Carlsbad, CA, December 21, 2012 --(PR.com
)-- This is an exciting time at Aurora Spine as they successfully completed the ISO stage 1 & 2 audits in November, and are now ISO certified by the British Standards Institute (BSI). The ISO 13485 standard “Medical Devices - Quality Management Systems - Requirements for Regulatory Purposes” provides the base model for a medical device company’s quality system; it also complies with the European Union medical device directives for CE marking, Health Canada CMDCAS, and other international requirements. ISO 13485 is based on the ISO 9001 quality system process approach model for customer input, feedback, and communication.

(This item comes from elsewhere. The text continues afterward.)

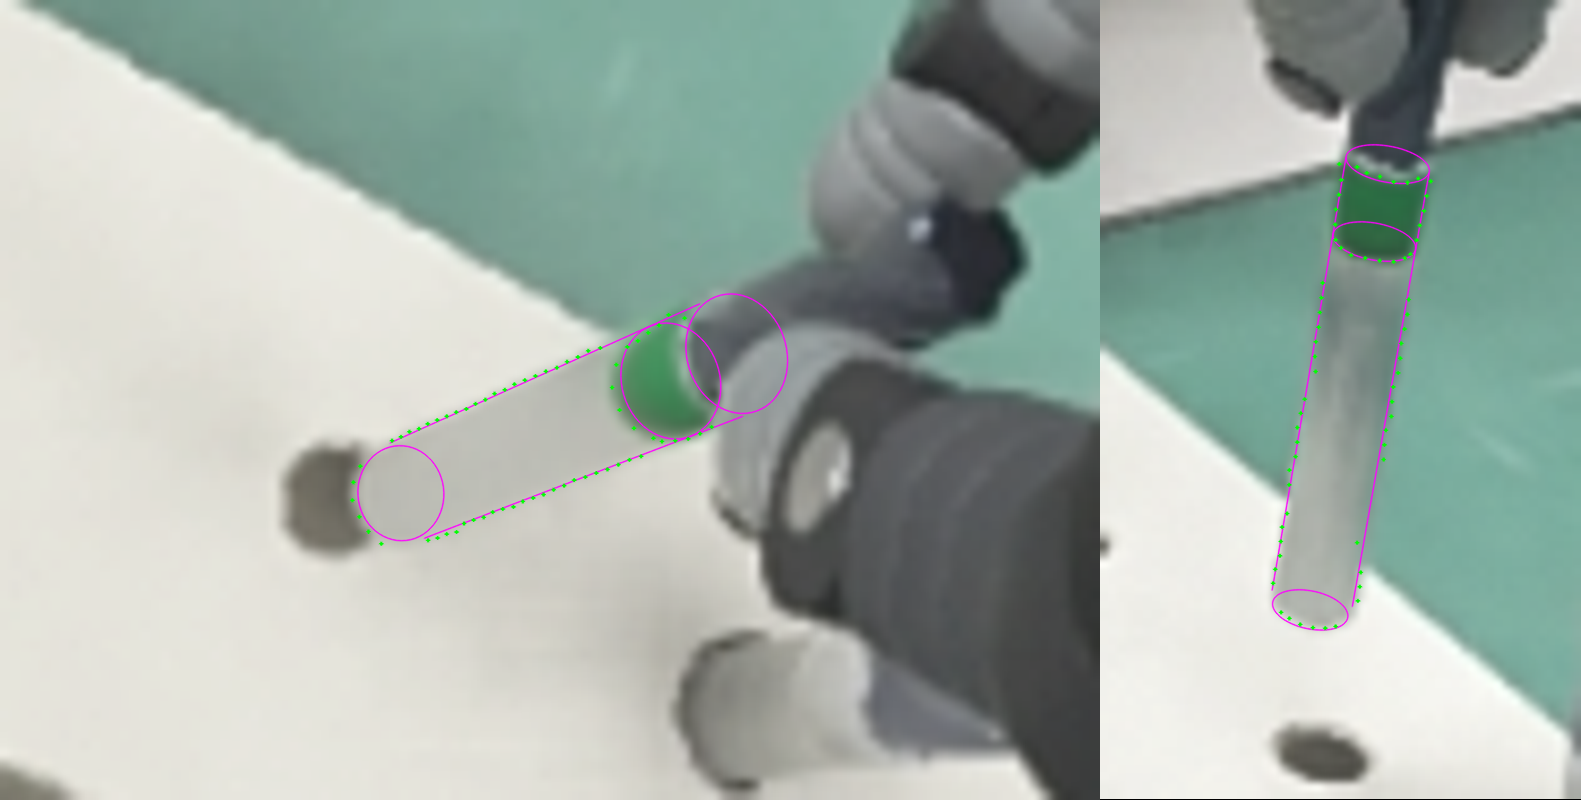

“Compliance represents a commitment on our behalf to take our company far beyond the organizational standards of our competitors and to surpass our partner’s expectations for a quality organization. This certification represents a major achievement and milestone for Aurora Spine. The successful completion assists us in moving forward with regulatory registrations,” said Trent Northcutt, the Company’s Chief Executive Officer.
Gaining an ISO 13485 certification will enable Aurora Spine to conduct business internationally in the highly-regulated sectors of the European Union, Canada, and other countries. “Whether the Company is expanding locally within the United States to accommodate new business ventures or operating internationally, ISO 13485 certification will not only make Aurora Spine stand out in the medical device industry, but will demonstrate to their customers that they are fully committed to quality,” said Mike Thompson, Aurora Spine’s Director of Regulatory Affairs and Quality Assurance.
Aurora Spine specializes in minimally-invasive (MIS), regenerative technologies. Our mission is to be the leader in advanced spinal innovations which will have a positive impact on lives worldwide.